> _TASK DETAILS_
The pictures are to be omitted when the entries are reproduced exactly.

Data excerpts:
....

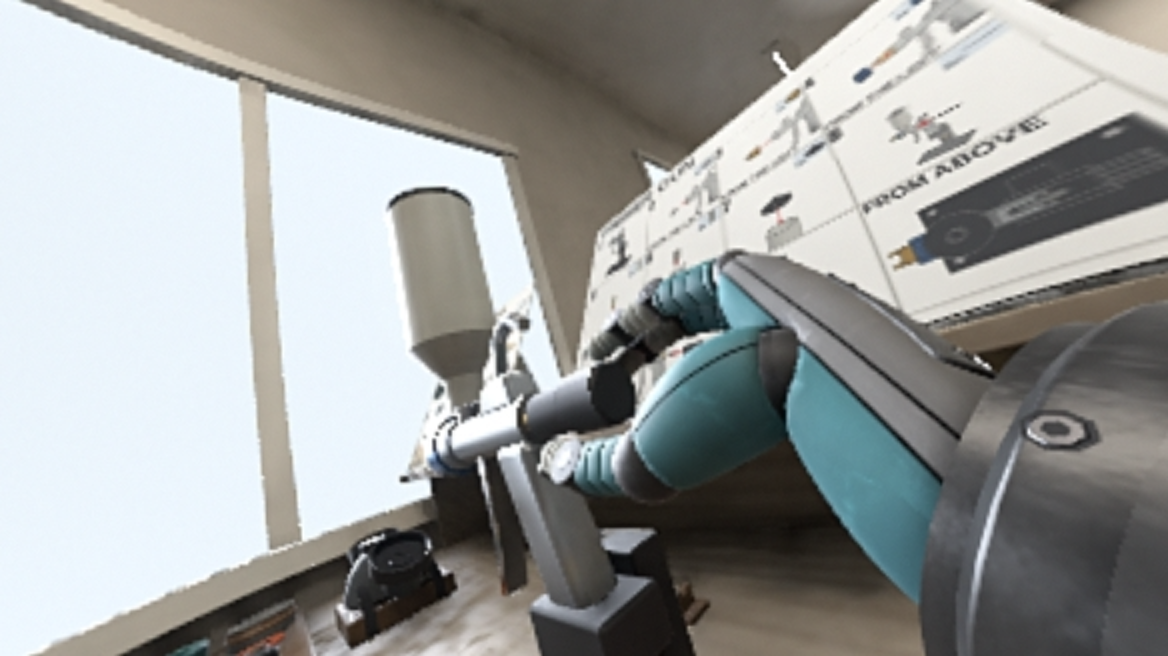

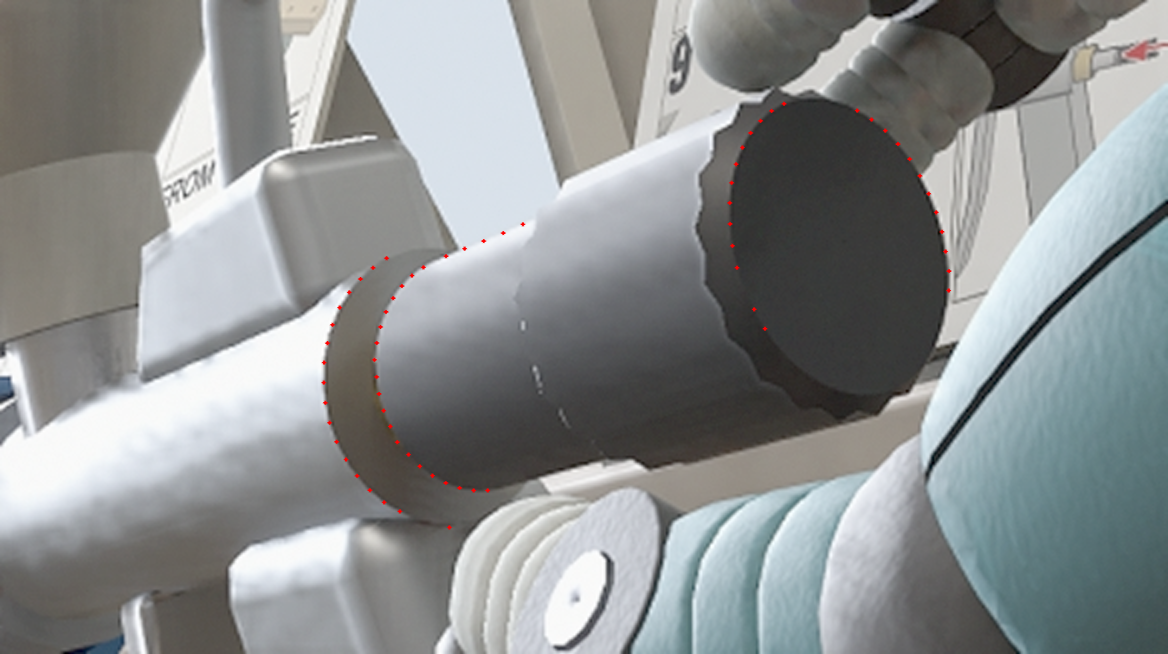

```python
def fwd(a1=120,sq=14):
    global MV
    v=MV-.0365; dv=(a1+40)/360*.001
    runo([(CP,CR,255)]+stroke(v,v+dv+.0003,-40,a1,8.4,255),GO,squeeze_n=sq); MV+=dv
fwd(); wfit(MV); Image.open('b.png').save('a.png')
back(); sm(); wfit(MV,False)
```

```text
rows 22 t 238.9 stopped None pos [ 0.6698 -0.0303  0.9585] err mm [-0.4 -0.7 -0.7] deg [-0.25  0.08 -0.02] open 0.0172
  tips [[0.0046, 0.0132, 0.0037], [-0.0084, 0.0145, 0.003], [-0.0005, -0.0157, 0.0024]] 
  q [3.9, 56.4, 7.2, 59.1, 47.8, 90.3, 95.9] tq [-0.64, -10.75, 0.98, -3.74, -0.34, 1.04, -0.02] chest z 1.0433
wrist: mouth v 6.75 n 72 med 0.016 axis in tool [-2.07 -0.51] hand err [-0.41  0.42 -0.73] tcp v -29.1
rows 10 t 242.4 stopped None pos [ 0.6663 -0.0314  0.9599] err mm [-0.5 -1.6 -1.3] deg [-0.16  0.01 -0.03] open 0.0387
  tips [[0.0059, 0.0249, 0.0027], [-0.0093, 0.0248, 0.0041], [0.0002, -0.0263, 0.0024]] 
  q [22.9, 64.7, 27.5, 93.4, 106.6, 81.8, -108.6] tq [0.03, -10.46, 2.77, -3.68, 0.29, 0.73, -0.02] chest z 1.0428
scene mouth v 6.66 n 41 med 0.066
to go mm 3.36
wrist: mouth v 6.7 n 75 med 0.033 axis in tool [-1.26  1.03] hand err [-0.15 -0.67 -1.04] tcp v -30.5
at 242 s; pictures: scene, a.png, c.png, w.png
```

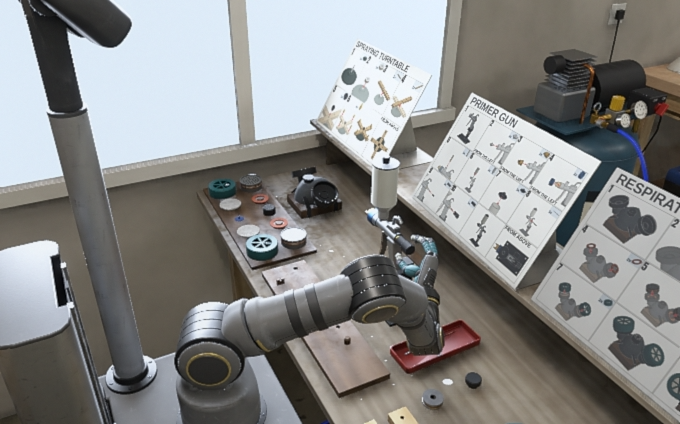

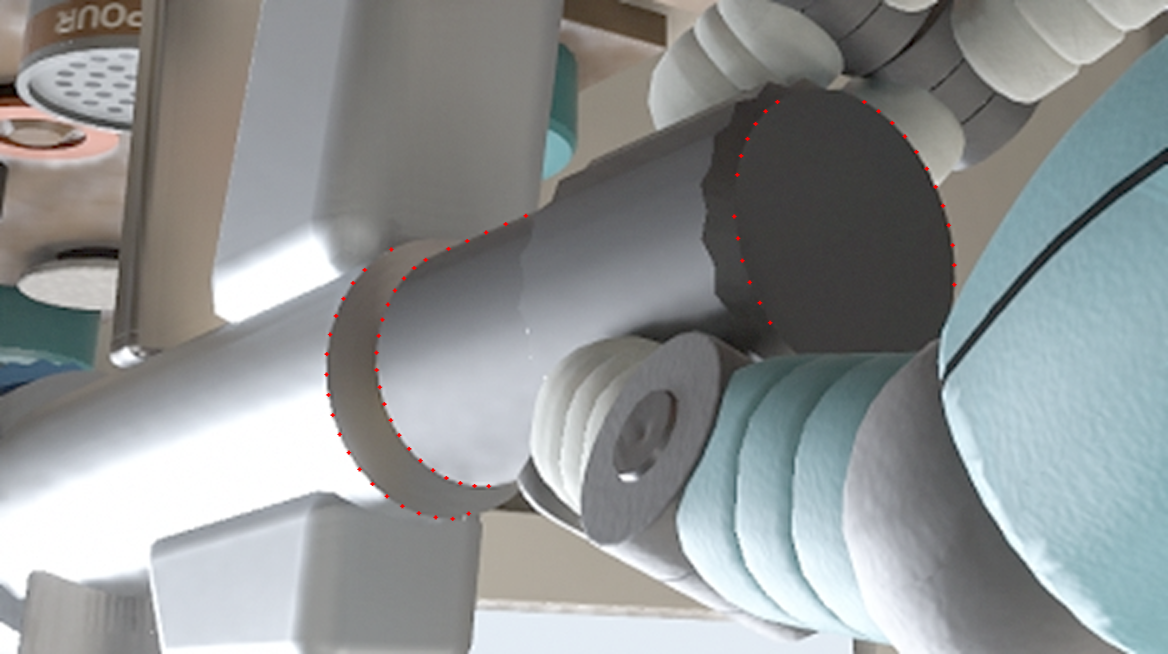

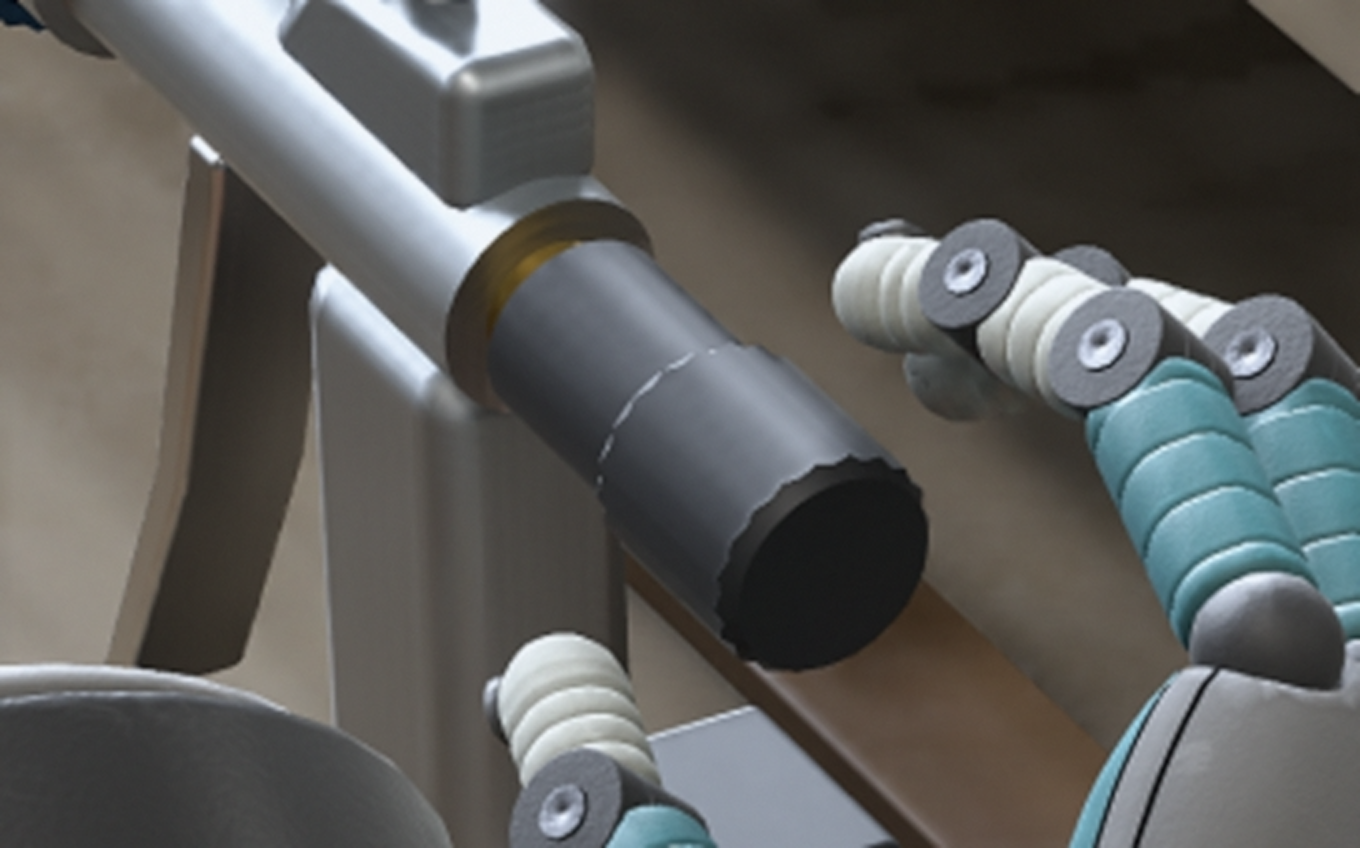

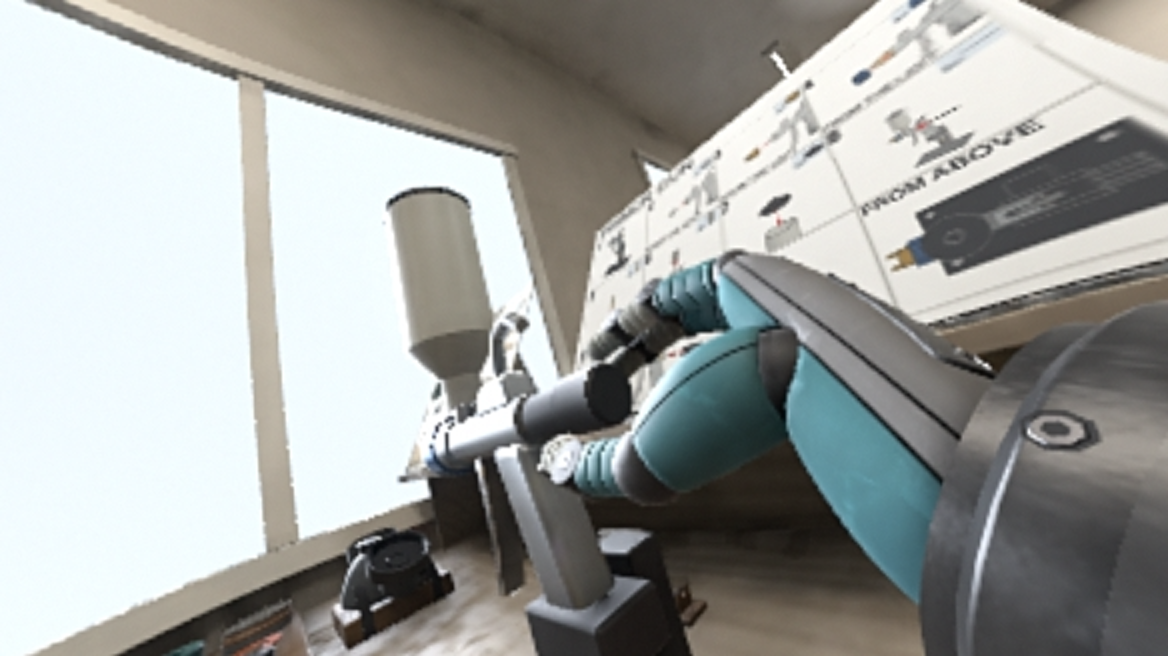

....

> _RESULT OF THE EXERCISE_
```python
def fwd(a1=120,sq=14):
    global MV
    v=MV-.0365; dv=(a1+40)/360*.001
    runo([(CP,CR,255)]+stroke(v,v+dv+.0003,-40,a1,8.4,255),GO,squeeze_n=sq); MV+=dv
fwd(); wfit(MV); Image.open('b.png').save('a.png')
back(); sm(); wfit(MV,False)
```

```text
rows 22 t 238.9 stopped None pos [ 0.6698 -0.0303  0.9585] err mm [-0.4 -0.7 -0.7] deg [-0.25  0.08 -0.02] open 0.0172
  tips [[0.0046, 0.0132, 0.0037], [-0.0084, 0.0145, 0.003], [-0.0005, -0.0157, 0.0024]] 
  q [3.9, 56.4, 7.2, 59.1, 47.8, 90.3, 95.9] tq [-0.64, -10.75, 0.98, -3.74, -0.34, 1.04, -0.02] chest z 1.0433
wrist: mouth v 6.75 n 72 med 0.016 axis in tool [-2.07 -0.51] hand err [-0.41  0.42 -0.73] tcp v -29.1
rows 10 t 242.4 stopped None pos [ 0.6663 -0.0314  0.9599] err mm [-0.5 -1.6 -1.3] deg [-0.16  0.01 -0.03] open 0.0387
  tips [[0.0059, 0.0249, 0.0027], [-0.0093, 0.0248, 0.0041], [0.0002, -0.0263, 0.0024]] 
  q [22.9, 64.7, 27.5, 93.4, 106.6, 81.8, -108.6] tq [0.03, -10.46, 2.77, -3.68, 0.29, 0.73, -0.02] chest z 1.0428
scene mouth v 6.66 n 41 med 0.066
to go mm 3.36
wrist: mouth v 6.7 n 75 med 0.033 axis in tool [-1.26  1.03] hand err [-0.15 -0.67 -1.04] tcp v -30.5
at 242 s; pictures: scene, a.png, c.png, w.png
```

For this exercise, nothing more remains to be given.